Dombauhütte St. Stephan

Die Dombauhütte des Stephansdoms besteht seit dem Mittelalter. Die UNESCO hat sie in das Register der guten Praxisbeispiele zur Erhaltung des immateriellen Kulturerbes aufgenommen. Sie zeigt, wie es gelingt, Denkmalschutz und Arbeitnehmer:innenschutz zu vereinbaren – und das trotz oft schwieriger Bedingungen bei den Bauarbeiten am höchsten historischen Gebäude Wiens.

AUVAsicher betreut die Dombauhütte St. Stephan bereits seit einem Vierteljahrhundert. 20 Mitarbeiter:innen sind bei der Dombauhütte angestellt. Zu ihren Aufgaben zählen Reinigung, Restaurierung und Konservierung der Bauteile. Um beschädigte Teile zu ersetzen, fertigen Steinmetze:Steinmetzinnen und Bildhauer:innen in traditioneller Handwerkstechnik Ziersteine wie Krabben und Kreuzblumen.

Arbeiten an der Fassade
Viele der Arbeiten finden in großer Höhe statt, laut Ernest Hugl, Hüttenmeister und Werkstättenleiter der Dombauhütte, zu rund 70 Prozent auf Gerüsten. Aufgrund der architektonischen Gegebenheiten ist der Abstand der Gerüstlagen oftmals geringer als 2 m, wodurch das Tragen eines Helms als hinderlich empfunden wird und Verletzungen der Halswirbelsäule nicht ausgeschlossen werden können. Der Lösungsvorschlag von AUVAsicher war, statt eines Schutzhelms eine Anstoßkappe zu verwenden, wenn sich niemand in einem höhergelegenen Arbeitsbereich aufhält und daher keine Gefahr durch herabfallende Gegenstände besteht.
Für Arbeiten an Stellen, die nicht von einem Gerüst aus erreichbar sind, werden die Anschlagpunkte im jeweiligen Bauteil verankert. Beim Baumaterial des Stephansdoms handelt es sich großteils um mehr als 22 verschiedene Kalksandsteinblöcke, die hauptsächlich aus Calciumcarbonat bestehen.
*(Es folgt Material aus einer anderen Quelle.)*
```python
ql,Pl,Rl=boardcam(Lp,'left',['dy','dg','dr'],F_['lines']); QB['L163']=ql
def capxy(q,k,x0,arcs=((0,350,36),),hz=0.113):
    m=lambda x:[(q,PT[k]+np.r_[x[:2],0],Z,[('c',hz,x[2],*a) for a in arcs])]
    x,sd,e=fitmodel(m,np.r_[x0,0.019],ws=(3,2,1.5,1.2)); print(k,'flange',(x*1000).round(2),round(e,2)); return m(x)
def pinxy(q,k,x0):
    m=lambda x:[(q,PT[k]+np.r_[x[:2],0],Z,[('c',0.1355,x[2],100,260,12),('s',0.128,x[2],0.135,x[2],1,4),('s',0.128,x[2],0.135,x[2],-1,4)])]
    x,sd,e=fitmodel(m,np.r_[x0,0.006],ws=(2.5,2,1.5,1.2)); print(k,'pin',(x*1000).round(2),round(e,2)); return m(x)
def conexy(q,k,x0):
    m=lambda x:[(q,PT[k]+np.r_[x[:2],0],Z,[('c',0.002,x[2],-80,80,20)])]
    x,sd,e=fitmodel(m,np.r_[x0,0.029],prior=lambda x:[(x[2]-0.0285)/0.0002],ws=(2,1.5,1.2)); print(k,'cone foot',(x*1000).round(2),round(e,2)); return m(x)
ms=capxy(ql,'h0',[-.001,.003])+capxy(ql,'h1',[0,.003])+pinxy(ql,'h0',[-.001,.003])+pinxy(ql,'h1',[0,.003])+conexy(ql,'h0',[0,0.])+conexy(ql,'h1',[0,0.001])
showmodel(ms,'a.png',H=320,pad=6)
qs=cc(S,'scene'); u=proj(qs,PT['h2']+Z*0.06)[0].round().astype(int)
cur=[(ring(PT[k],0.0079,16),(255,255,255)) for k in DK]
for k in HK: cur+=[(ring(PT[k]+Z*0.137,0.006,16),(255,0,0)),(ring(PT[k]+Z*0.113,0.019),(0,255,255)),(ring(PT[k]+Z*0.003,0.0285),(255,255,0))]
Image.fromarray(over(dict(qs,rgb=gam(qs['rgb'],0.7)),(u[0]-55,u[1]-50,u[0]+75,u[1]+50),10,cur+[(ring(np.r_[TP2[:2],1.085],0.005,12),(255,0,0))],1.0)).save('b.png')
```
In dem porösen Gestein benötigen die Anschlagpunkte eine große Einbindetiefe, ihre Tragfähigkeit wird durch einen:eine Statiker:in überprüft.

Schutz vor Stäuben
Ablagerungen wie Ruß, Schmutz oder Taubenkot müssen von den Fassadensteinen entfernt werden. „Die Reinigung erfolgt durch Strahlen mit feinem Glaspudermehl“, erklärt Johann Fischer, Einsatzleiter des AUVAsicher-Präventionszentrums Wien und langjährige AUVAsicher-Sicherheitsfachkraft der Dombauhütte. Auch Calcitpudermehl wird verwendet. Man teilt den Arbeitsbereich in Tagesabschnitte und legt jede dritte Gerüstlage mit Schalholz und Planen aus. Die Abschnitte zwischen den abgedichteten Lagen werden mit einer Plane eingehaust und abgesaugt.
Bei der Bearbeitung des Kalksandsteins, in situ bzw. in der Werkstatt der Dombauhütte, entstehen ebenfalls Stäube. Große Steinblöcke werden vor der Dombauhütte mit einer elektrischen Zwei-Mann-Kettensäge zugeschnitten. Um die Staubbelastung für die Beschäftigten zu erheben, führte die Österreichische Staub-(Silikose-) Bekämpfungsstelle (ÖSBS) Quarzstaubmessungen durch. Der Quarzanteil des Kalksandsteins, der aus den Steinbrüchen St. Margarethen im Burgenland und Mannersdorf in Niederösterreich stammt, ist sehr niedrig, es besteht fast kein Risiko durch Quarzfeinstaub.
Auch Holzstaub zählt zu den gefährlichen Arbeitsstoffen. Der beim Brand 1945 zerstörte hölzerne Dachstuhl des Stephansdoms wurde durch eine Metallkonstruktion ersetzt, wodurch in der Dombauhütte vergleichsweise wenige Holzarbeiten anfallen, etwa zur Fertigung von Hilfsgerüsten. Die Kreissäge verfügt über eine direkte Spanabsaugung.
Je nach Arbeitsvorgang wird die entsprechende persönliche Schutzausrüstung (PSA) wie Schutzbrille, FFP2-Maske, Gehörschutz oder Anti-Vibrationshandschuhe verwendet. „Schutzausrüstung ist in allen Fällen gegeben“, so Salim Zakeri-Marakani, Sicherheitsfachkraft im Präventionszentrum Wien, der die Dombauhütte seit November 2024 betreut.

Festigungsmittel und Blei
Weitere gefährliche Arbeitsstoffe kommen zur Konservierung der historischen Bausubstanz zum Einsatz. „Auf wertvolle Originalteile oder einzelne Steine, die besonders absanden, tragen wir das Festigungsmittel Kieselsäureester mit Spiritus als Lösungsmittel auf“, erklärt Hugl. Da die Dämpfe entzündlich und beim Einatmen gesundheitsschädlich sind, wird auf gute Belüftung geachtet und die Mitarbeiter:innen verwenden eine Atemschutzmaske.
Bei der Errichtung des Doms wurde Blei als Verbindungsmittel eingesetzt. Die Zulassung dafür ist mittlerweile auf die Restaurierung denkmalgeschützter Gebäude beschränkt. Am Stephansdom wird Bleiverguss nur angewandt, wenn es sich um historisch mit Blei zusammengefügte Bauteile handelt. Zum Schutz vor giftigen Dämpfen und heißem Blei dienen eine Atemschutzmaske und Hitzeschutzkleidung.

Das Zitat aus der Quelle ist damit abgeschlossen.